La situation devrait toutefois évoluer à moyen terme car il y aura une augmentation importante du nombre de médecins à l’horizon 2040. Notre débat ne sera plus du tout le même dans dix ans.

Du coup, est-on en train, finalement, de former un peu trop de médecins pour dans dix ans ?

Je n’affirme pas qu'on forme trop de médecins. Avant de répondre à cette question, ayons une méthode de travail rigoureuse et robuste pour déterminer le nombre de médecins nécessaires, spécialité par spécialité, pour demain ! Le nombre de praticiens ne peut pas se limiter aux souhaits des hôpitaux publics pour faire tourner leurs services. Il faut examiner la territorialité dans son ensemble.

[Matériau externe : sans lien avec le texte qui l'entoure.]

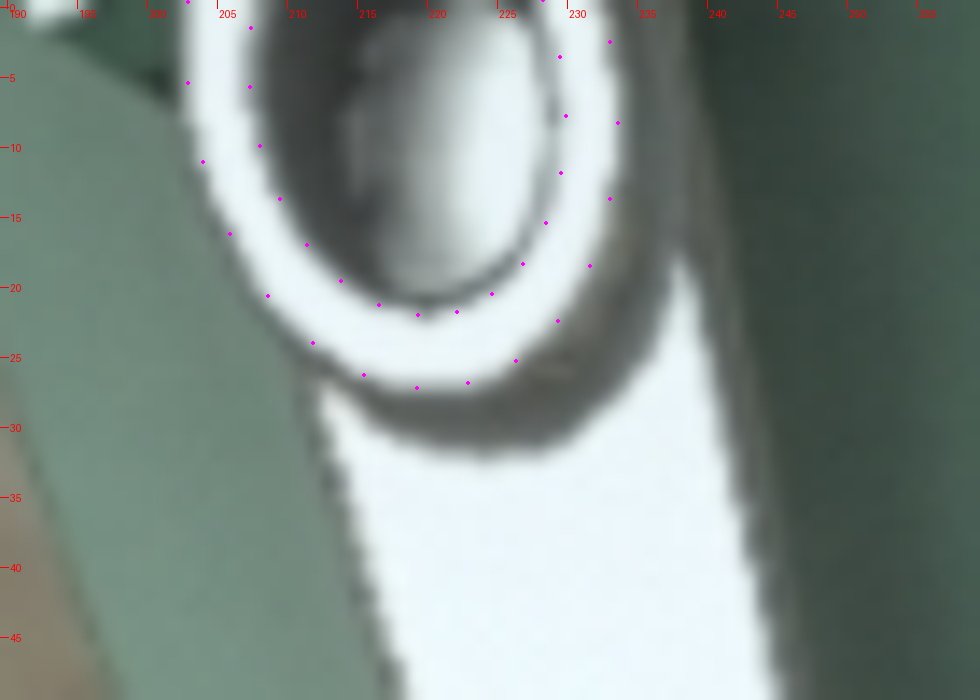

Il y a un an, Gabriel Attal, Premier ministre, déclarait qu’il voulait former 16 000 étudiants en médecine par an, un chiffre inédit et considérable, qui pose la question de la qualité de la formation initiale. Pour déterminer le nombre de médecins à former à l’horizon des 20 prochaines années, il faut une expertise transversale et pluri-partenariale avec une méthode de travail admise par tous et sur l’ensemble des déterminants à étudier.

De quels déterminants parlez-vous ?

Il y en a un peu près six ou sept à étudier. Par exemple, dans un parcours de soins coordonnés, quelle est la part laissée au seul médecin et celle des interventions des autres professionnels de santé. À l'heure des délégations de tâches et transferts de compétences, cette question est centrale. Autres facteurs importants à prendre en considération : le temps du travail global du médecin de demain, la part du numérique dans l’exercice médical, mais aussi la question complexe de l'intelligence artificielle. L’IA aura-t-elle un impact important sur le temps médical ?

À partir de tous ces éléments, on peut utiliser des algorithmes et moduler des projections démographiques pour demain. C’est un exercice complexe mais qui n’est pas fait aujourd’hui.